– А теперь кто-то подумает то же самое о вас!
– Спасибо, утешили. Вам смешно…
– Что же еще делать остается? Мой вам совет: отнеситесь к происходящему философически, как к природной катастрофе, что ли, вроде землетрясения. Рубакин с Кузьминым целых три года уберегали нас от этой напасти, но теперь все так сошлось… Аванесов этот…
– Рубакин с Кузьминым? Да что вы такое говорите?
– Довольно толковые ребята, несмотря ни на что. Не судите по всей этой буффонаде и свистопляске. Их положение гораздо опаснее, чем у нас с вами. Можно сказать, на канате танцуют. Хотя, конечно, канатоходцы они знатные.
– Я как-то не привык рассматривать свое положение с точки зрения большей или меньшей опасности! – покривил душой Евгений.

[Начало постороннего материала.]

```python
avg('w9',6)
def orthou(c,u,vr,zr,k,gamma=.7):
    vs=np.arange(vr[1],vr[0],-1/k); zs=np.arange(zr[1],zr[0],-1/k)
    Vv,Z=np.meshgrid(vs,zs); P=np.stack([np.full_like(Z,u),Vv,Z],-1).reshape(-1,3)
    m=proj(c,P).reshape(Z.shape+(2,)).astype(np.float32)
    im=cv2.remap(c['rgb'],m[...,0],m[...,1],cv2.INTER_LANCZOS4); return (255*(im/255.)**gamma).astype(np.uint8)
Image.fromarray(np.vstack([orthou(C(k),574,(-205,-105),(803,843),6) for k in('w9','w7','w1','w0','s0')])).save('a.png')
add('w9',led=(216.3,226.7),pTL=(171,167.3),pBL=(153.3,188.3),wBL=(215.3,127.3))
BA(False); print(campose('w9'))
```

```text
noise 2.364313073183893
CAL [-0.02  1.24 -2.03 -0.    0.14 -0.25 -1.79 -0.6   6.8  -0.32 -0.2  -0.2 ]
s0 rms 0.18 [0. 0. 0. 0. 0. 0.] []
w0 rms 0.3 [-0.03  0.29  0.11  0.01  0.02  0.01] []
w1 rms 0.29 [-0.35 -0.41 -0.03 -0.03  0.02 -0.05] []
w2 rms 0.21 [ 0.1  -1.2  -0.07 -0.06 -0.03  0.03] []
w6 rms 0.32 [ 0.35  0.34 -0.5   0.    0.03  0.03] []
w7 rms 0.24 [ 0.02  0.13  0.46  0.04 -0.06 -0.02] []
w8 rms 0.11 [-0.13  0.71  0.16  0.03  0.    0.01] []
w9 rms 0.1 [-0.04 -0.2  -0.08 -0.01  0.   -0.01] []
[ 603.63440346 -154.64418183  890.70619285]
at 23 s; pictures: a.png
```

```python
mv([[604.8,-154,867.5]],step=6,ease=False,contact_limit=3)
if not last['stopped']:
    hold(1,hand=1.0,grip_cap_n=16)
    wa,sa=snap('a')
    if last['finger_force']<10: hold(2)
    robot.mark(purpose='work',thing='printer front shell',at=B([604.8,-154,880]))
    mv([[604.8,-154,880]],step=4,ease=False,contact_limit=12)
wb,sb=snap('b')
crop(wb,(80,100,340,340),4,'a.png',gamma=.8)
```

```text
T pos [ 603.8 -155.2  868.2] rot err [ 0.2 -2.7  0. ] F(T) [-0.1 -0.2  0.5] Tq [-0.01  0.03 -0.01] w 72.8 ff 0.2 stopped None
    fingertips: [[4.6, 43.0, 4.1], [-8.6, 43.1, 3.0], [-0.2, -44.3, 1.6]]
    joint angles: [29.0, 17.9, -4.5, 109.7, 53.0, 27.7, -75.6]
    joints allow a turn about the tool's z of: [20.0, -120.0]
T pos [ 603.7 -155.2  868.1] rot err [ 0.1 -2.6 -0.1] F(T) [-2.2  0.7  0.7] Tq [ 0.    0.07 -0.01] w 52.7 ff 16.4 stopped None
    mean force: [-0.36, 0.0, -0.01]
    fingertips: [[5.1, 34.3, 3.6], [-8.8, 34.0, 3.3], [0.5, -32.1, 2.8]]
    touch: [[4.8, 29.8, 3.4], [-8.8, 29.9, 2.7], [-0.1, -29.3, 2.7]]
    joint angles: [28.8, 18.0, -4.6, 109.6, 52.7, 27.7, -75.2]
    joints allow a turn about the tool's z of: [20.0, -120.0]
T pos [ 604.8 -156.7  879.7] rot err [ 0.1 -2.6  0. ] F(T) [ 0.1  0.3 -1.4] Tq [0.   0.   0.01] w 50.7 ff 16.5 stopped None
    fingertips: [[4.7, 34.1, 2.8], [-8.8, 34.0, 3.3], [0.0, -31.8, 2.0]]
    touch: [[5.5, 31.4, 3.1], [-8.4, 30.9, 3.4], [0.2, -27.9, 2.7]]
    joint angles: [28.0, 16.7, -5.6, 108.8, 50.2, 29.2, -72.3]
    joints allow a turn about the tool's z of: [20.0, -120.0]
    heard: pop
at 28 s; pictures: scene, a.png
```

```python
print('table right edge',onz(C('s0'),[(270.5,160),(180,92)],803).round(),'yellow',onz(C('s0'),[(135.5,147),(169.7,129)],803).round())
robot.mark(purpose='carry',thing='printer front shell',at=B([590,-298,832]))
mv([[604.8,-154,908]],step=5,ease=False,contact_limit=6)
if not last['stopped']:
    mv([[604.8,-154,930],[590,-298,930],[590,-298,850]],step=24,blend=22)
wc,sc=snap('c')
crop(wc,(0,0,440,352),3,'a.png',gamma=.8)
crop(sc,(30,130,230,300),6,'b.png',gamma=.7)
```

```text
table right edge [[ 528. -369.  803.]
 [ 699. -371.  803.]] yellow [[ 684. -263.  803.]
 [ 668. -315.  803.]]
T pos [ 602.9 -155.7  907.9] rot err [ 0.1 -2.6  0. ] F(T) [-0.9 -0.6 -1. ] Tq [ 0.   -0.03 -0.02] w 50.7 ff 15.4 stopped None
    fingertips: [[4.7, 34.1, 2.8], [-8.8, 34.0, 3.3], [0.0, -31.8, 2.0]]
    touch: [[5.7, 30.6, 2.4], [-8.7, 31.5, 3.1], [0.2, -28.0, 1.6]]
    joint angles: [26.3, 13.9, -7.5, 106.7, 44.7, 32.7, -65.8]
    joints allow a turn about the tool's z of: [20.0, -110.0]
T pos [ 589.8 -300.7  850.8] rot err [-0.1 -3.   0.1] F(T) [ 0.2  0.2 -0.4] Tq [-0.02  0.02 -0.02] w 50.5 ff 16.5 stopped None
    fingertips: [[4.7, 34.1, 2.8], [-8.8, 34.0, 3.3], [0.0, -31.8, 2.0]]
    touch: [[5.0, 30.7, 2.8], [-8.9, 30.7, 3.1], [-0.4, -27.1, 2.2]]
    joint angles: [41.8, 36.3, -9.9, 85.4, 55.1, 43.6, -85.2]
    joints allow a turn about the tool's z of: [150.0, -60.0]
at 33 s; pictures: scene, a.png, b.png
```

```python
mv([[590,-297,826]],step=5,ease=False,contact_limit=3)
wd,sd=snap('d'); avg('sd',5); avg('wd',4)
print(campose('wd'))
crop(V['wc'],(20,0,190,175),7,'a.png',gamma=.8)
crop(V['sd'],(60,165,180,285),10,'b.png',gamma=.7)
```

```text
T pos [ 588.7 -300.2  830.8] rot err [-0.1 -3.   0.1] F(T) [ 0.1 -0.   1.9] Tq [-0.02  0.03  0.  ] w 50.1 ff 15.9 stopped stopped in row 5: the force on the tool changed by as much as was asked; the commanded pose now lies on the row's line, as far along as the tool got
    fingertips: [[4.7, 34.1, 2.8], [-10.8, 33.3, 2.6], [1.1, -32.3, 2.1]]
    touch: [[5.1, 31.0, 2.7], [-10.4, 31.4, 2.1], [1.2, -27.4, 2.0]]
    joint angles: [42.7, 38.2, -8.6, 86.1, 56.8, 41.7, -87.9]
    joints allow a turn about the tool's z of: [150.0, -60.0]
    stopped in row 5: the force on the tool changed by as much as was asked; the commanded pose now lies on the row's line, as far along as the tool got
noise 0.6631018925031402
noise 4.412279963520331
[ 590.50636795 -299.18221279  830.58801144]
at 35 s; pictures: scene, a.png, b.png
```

– Привыкайте, – улыбнулся Зощенко.
Еще затемно из города начали прибывать грузовики, под завязку набитые привлеченными, по большей части женщинами. Никто из них в шахту никогда прежде не спускался. Не без нервотрепки удалось переодеть их в робы и вооружить инструментом – кайлами и лопатами. Зощенко лично провел инструктаж по технике безопасности, сведенный, в основном, к требованию никуда в одиночку не ходить и руками ничего не трогать. Молодой инженер Шевцов показал, как пользоваться аккумуляторными фонарями. Многие женщины не умели держать кайло в руках, а некоторые едва могли приподнять это самое кайло. В конце концов основную массу направили на погрузку угля, а мужчины пошли на крепеж. Слепко чувствовал себя отвратительно. Философического отношения к этому безобразию у него так и не возникло, его просто-таки мутило от злости на всех и вся.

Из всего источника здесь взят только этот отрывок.